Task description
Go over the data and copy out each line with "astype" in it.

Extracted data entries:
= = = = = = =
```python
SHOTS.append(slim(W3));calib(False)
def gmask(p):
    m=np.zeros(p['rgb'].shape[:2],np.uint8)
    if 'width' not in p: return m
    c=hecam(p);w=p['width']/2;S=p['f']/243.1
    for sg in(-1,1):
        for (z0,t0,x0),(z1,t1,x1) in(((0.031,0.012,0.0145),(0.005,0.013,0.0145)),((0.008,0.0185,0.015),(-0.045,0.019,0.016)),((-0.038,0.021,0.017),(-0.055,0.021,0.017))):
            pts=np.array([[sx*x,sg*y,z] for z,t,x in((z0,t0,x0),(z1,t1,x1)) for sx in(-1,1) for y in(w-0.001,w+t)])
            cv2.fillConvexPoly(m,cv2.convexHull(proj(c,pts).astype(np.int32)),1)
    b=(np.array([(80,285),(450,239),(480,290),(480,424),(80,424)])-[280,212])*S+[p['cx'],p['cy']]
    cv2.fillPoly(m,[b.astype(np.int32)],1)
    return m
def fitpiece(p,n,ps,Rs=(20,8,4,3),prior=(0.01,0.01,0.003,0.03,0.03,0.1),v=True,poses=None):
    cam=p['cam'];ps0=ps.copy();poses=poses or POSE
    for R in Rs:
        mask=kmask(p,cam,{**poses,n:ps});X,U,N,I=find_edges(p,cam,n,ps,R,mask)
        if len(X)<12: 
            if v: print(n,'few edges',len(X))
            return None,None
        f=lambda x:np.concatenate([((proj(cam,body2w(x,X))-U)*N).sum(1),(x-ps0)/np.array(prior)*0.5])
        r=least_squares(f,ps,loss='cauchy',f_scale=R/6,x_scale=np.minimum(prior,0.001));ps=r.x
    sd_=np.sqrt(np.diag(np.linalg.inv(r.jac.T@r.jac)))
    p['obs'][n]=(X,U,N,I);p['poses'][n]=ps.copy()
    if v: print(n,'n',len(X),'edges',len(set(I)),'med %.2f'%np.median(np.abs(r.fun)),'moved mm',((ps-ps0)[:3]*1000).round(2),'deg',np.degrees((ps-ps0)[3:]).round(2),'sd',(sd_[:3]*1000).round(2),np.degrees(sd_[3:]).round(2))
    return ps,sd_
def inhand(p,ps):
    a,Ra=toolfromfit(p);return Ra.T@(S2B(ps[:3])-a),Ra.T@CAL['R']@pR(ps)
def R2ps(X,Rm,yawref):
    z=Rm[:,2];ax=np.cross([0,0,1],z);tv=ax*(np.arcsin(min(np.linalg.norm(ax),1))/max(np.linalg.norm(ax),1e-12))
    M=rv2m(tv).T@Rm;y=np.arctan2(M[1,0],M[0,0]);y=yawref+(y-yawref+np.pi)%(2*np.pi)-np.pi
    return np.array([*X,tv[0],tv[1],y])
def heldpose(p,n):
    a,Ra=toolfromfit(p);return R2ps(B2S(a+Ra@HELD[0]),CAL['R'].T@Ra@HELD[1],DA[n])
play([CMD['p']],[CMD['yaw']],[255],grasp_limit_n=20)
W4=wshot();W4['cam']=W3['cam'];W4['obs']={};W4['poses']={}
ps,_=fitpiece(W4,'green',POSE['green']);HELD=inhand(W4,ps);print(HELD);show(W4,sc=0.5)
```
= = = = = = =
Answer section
            cv2.fillConvexPoly(m,cv2.convexHull(proj(c,pts).astype(np.int32)),1)
    cv2.fillPoly(m,[b.astype(np.int32)],1)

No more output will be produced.